I've included 2 pictures - but click on the link to see all the pictures included in the article.
Exploring the Montreal That Leonard Cohen Loved

Footsteps

By ROSE MAURA LORRE FEB. 10, 2017

In the jacket copy of his 1961 poetry collection “The Spice-Box of Earth,” a 20-something Leonard Cohen wrote, “I have to keep coming back to Montreal to renew my neurotic affiliations.”

Soon, the city’s cherished son followed his inclinations toward music, and would eventually achieve global-icon status thanks to his signature talent for such pensive sentiments. The brooding vocals and philosophical lyrics of anthems like “Suzanne” and “Hallelujah” earned him nicknames like the “godfather of gloom” and the “poet laureate of pessimism.”

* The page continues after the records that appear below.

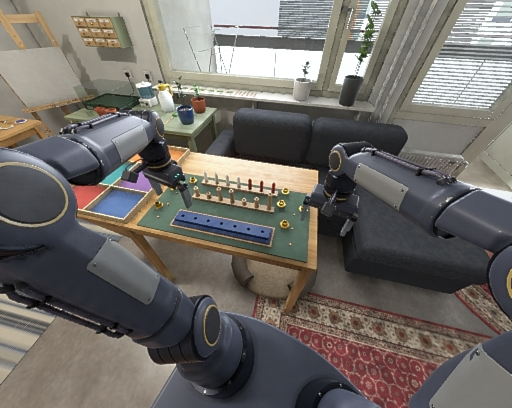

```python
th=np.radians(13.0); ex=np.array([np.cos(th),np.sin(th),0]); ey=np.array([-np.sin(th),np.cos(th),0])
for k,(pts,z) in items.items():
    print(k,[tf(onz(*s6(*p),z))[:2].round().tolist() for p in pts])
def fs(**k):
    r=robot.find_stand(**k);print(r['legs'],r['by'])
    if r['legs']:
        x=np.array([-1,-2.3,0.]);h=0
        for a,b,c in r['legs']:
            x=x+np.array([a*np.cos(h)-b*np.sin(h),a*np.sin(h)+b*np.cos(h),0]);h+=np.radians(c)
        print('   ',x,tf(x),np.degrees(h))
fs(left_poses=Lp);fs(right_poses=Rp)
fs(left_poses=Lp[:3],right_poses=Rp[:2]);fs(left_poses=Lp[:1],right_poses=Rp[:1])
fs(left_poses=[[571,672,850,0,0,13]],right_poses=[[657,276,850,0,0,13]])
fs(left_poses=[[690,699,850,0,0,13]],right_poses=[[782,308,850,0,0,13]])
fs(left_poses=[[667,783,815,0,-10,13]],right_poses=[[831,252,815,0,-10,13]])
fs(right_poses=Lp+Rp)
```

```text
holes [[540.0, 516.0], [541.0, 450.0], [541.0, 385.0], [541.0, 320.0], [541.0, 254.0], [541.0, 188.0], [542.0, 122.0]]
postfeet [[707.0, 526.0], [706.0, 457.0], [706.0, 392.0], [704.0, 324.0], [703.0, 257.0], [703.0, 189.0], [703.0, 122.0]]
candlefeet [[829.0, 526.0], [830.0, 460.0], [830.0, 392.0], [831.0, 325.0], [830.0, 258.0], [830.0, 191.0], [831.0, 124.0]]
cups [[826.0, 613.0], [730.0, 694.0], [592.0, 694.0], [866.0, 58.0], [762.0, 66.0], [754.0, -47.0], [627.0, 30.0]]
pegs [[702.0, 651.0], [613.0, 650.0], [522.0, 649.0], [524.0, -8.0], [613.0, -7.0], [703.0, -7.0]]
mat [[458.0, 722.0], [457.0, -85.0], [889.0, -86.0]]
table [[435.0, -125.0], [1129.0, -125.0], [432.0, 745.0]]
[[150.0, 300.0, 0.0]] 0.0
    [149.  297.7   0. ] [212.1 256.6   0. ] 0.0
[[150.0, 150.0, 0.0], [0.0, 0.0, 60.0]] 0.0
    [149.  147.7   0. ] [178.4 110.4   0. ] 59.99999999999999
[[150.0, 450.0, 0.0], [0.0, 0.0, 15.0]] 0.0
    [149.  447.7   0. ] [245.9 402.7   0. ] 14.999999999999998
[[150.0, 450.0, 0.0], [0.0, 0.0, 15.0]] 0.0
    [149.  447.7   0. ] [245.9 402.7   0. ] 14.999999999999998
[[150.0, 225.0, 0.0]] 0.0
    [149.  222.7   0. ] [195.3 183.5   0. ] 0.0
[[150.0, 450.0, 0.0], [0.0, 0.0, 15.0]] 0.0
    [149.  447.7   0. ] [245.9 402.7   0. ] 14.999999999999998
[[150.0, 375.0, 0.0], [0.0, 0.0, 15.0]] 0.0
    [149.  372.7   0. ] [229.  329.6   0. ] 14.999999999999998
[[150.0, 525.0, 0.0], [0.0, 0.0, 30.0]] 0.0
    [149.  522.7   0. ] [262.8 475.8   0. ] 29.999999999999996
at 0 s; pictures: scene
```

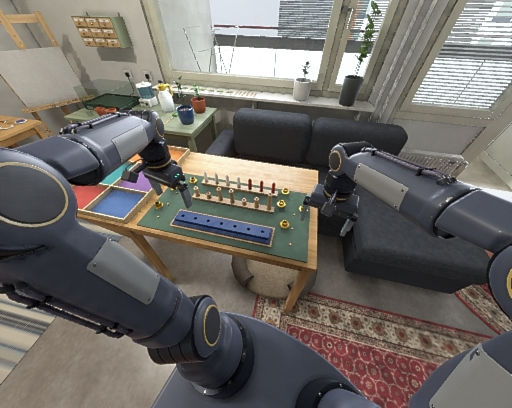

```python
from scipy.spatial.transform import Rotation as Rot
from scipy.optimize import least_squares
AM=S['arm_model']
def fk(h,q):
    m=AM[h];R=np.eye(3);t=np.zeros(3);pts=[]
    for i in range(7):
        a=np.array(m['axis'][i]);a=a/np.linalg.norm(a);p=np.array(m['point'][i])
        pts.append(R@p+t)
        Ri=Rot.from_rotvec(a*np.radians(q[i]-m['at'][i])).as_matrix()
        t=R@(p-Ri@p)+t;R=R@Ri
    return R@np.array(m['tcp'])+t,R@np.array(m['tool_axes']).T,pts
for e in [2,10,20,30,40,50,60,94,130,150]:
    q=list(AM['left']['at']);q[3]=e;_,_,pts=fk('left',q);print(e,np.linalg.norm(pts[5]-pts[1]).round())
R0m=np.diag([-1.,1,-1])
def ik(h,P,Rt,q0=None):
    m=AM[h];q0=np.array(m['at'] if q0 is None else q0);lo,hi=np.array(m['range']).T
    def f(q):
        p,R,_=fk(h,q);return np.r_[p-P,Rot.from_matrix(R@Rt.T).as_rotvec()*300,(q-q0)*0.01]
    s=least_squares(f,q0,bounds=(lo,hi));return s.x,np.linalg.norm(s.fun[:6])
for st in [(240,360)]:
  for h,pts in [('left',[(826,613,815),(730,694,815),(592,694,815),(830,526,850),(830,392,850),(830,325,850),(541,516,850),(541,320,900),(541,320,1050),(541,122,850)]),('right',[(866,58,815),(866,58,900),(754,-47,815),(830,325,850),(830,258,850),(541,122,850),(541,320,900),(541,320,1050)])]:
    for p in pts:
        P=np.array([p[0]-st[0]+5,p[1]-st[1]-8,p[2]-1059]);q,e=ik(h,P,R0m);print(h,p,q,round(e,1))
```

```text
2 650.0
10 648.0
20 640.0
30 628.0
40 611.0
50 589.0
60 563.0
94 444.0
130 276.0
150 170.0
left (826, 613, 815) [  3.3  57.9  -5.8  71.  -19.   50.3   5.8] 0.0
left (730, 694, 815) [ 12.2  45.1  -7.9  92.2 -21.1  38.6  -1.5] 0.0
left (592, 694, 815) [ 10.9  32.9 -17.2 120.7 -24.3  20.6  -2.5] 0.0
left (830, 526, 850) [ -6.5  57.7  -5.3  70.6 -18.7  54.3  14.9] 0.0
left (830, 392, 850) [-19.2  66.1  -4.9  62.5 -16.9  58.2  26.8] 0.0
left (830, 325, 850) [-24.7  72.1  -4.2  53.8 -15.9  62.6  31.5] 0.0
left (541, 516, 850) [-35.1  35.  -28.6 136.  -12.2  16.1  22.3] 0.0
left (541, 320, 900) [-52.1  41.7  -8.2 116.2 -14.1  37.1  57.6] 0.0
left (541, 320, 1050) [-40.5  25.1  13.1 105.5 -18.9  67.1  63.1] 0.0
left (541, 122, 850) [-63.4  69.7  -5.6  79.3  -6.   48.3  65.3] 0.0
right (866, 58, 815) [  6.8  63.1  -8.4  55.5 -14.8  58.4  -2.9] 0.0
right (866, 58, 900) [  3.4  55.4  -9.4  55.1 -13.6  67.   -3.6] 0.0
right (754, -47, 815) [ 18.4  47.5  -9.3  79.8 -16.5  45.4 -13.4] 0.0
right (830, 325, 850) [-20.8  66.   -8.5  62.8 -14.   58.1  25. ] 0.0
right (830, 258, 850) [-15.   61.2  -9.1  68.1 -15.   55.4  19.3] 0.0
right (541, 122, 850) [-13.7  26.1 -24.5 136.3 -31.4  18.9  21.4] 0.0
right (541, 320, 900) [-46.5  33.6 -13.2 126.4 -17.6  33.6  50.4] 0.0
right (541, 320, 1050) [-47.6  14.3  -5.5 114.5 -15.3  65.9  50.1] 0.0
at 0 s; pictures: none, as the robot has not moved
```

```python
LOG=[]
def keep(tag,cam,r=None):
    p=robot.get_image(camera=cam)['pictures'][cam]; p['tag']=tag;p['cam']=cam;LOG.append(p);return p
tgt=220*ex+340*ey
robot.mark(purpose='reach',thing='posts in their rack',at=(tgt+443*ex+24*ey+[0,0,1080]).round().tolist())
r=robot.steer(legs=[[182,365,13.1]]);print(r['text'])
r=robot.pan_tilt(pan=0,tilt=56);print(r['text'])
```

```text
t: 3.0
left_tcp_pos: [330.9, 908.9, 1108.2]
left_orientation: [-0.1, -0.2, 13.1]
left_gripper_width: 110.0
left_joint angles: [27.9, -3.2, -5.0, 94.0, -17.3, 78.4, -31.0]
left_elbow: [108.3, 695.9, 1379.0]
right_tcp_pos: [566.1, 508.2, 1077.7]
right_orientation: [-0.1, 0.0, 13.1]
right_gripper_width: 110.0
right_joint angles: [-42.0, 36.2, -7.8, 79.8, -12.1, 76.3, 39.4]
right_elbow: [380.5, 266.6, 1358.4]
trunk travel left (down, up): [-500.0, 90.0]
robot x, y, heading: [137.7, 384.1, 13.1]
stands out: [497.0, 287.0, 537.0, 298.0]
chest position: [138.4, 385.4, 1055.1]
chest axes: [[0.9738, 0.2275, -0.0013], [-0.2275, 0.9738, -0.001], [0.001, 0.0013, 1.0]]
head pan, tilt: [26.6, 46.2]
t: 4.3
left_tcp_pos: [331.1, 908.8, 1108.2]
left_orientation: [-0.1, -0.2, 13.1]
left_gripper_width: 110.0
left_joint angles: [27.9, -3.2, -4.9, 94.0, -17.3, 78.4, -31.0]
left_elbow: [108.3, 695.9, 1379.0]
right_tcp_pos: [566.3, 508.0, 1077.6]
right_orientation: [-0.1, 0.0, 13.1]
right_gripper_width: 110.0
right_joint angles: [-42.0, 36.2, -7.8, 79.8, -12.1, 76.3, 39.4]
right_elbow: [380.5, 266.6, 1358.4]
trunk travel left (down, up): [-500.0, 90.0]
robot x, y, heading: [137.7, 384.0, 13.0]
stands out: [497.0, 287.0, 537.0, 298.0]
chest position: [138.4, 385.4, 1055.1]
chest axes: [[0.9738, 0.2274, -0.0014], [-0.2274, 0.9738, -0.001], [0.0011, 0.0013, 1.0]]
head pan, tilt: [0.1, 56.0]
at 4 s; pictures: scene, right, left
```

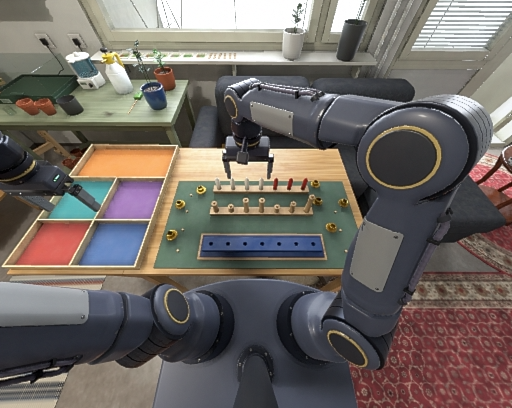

Somewhere along the way, though, Mr. Cohen’s hometown anxieties softened into affection. “I feel at home when I’m in Montreal — in a way that I don’t feel anywhere else,” he told an interviewer in 2006. “I don’t know what it is, but the feeling gets stronger as I get older.” Proof of that can still be found today along the streets of Montreal’s Little Portugal, which served as his hometown headquarters for the latter half of his life.

Artists and immigrants (first Jewish, later Portuguese) have shared this sliver of the greater Plateau neighborhood for close to a century. Today, locals still trade anecdotes about spotting Mr. Cohen at his favorite restaurants or having a friendly chat with him along The Main, Montreal vernacular for Boulevard St.-Laurent, the Plateau’s cultural artery.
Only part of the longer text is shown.